The school of allied health is committed to ensuring that students appreciate the academic programs taught within the school, it is on that basis that Allied health faculty headed by the Dean Dr.Lisa Nkatha Micheni and Mr. Lonny Titus engaged the school in exploring real-world applications with Field Visits to Bugolobi Water and Sewerage Authority, GABA Water Treatment Plant, Nakawa Plastics and Recycling Center, and Soweto Slums in Uganda. These visits provided a unique platform for students enrolled in the Allied health programs, specifically those pursuing a Diploma in clinical medicine and community health (2.1, 2.2, and 3.1), to witness first hand the practical application of classroom theory.

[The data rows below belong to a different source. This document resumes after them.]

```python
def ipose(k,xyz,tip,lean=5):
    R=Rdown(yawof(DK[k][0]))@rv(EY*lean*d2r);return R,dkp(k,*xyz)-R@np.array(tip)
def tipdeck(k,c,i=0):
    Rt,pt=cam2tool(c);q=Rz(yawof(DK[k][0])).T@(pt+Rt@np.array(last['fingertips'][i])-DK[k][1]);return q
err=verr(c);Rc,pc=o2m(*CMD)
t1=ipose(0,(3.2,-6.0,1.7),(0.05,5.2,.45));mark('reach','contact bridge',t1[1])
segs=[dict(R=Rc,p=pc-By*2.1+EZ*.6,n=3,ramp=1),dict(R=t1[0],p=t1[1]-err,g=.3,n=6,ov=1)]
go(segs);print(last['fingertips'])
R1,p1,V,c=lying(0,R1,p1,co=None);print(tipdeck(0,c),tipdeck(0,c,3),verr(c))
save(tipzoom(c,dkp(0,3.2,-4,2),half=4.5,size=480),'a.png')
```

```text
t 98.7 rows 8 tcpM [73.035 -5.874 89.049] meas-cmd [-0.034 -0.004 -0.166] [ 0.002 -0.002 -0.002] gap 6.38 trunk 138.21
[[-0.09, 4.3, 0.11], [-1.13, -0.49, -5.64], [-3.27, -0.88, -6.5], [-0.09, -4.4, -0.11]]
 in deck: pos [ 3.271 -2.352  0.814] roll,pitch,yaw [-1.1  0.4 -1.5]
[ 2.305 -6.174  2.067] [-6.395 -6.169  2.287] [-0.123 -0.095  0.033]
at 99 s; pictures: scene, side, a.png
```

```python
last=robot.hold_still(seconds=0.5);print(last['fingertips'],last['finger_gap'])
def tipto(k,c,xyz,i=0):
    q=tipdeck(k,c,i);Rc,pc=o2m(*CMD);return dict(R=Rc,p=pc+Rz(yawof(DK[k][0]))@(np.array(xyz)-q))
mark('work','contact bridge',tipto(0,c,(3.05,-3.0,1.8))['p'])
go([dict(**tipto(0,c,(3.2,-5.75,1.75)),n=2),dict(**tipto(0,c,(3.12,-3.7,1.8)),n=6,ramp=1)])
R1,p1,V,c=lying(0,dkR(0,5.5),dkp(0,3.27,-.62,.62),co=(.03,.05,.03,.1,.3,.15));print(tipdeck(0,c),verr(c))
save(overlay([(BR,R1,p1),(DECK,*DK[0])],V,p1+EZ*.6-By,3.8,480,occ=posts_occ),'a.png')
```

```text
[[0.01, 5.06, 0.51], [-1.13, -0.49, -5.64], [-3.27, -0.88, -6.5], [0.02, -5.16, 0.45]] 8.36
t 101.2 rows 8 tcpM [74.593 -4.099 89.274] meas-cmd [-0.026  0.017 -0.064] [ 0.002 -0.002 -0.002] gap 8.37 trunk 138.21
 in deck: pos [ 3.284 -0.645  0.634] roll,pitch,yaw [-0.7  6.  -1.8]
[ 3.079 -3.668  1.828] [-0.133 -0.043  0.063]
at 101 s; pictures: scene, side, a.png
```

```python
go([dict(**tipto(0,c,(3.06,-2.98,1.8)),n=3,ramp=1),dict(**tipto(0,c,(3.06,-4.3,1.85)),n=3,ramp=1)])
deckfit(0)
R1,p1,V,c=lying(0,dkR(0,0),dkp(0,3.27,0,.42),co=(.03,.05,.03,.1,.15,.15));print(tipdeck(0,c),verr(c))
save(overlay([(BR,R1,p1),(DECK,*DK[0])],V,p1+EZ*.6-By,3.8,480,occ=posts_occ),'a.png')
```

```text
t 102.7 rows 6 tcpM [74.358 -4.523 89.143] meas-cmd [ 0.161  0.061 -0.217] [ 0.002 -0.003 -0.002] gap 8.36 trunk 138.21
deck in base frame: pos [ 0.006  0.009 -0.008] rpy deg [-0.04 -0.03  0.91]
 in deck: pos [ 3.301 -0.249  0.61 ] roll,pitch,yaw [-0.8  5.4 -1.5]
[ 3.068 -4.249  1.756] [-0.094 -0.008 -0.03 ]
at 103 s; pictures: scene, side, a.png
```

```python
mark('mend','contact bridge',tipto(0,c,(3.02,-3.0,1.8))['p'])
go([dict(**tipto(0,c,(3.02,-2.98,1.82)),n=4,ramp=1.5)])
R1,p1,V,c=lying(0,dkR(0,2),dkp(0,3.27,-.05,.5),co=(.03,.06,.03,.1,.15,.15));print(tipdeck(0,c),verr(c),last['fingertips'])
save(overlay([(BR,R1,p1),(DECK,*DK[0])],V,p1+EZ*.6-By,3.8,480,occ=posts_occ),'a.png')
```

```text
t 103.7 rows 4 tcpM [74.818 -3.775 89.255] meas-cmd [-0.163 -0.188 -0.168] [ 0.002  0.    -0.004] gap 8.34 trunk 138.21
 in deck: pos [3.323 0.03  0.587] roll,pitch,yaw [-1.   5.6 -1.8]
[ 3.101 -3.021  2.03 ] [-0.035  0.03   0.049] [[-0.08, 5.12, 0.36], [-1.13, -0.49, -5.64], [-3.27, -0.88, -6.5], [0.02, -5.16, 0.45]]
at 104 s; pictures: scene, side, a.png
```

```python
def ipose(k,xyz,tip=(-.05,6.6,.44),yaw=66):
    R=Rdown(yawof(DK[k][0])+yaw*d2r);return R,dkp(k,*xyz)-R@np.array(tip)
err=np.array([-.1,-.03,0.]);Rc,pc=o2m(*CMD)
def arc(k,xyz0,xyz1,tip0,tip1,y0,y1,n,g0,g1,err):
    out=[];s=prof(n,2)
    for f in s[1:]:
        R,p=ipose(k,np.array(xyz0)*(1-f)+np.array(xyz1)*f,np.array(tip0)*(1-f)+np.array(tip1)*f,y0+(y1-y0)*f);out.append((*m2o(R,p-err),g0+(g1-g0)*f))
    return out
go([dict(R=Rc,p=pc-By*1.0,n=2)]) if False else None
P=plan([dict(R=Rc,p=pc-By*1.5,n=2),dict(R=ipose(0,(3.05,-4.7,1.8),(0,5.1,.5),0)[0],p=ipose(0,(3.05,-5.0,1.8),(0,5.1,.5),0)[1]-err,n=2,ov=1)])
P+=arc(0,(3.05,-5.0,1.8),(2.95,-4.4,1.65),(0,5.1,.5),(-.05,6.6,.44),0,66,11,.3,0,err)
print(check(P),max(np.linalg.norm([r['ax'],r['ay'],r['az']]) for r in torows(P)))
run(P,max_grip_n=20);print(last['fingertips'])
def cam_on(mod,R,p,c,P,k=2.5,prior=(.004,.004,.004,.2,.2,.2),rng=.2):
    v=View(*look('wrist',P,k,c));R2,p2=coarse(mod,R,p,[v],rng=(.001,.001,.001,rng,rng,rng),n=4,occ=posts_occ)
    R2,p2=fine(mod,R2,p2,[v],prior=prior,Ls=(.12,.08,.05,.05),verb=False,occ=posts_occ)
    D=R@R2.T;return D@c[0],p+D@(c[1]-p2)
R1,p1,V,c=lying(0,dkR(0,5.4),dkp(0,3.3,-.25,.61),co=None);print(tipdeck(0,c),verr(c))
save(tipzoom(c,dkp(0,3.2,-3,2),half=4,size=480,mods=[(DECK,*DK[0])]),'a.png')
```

Our journey began on May 8th to Bugolobi National Water and Sewerage Authority, where we delved into the intricacies of sewage manipulation. The same day, we explored the Gaba Water Treatment Plant, gaining valuable insights into the comprehensive process of water collection, treatment, filtration, and distribution to the community.
Continuing our exploration on May 9th, we conducted a community visit in Soweto slums, engaging with residents and observing their unique methods of utensil cleaning, drying, family planning, and waste disposal. This immersive experience shed light on the challenges and innovative practices employed by the community.
Our study concluded on May 10th with a visit to Nakawa Plastics Recycling Center, where we delved into the collection and recycling of different plastic materials. This enlightening experience emphasized the importance of environmental preservation and recycling for both ecological sustainability and business purposes.
The field study was a testament to the interdisciplinary nature of allied health sciences environmental studies, which encompasses the development of skills and knowledge necessary for fostering human health in a healthy natural environment and creating a more sustainable world. By integrating natural sciences, social sciences, and humanities, the program equips students to comprehend and address the intricate challenges presented by environmental issues.
We express our sincere gratitude to the Almighty God for granting us good health and enabling the successful completion of this enriching field study. Furthermore, we extend our heartfelt thanks to the management of King Ceasor University for their unwavering support, and excellent organization throughout the entire journey.
By: Maniragaba Deus & Abeneitwe Brainy
On the morning of Monday, May 15th, 2022, I left my room at an astonishing speed, even before the hens had awakened. I was rushing to catch up with a van heading to Kayunga district referral hospital for COBERMS. My pace was as fast as a deer, and only a bolt of lightning could have competed with my swiftness.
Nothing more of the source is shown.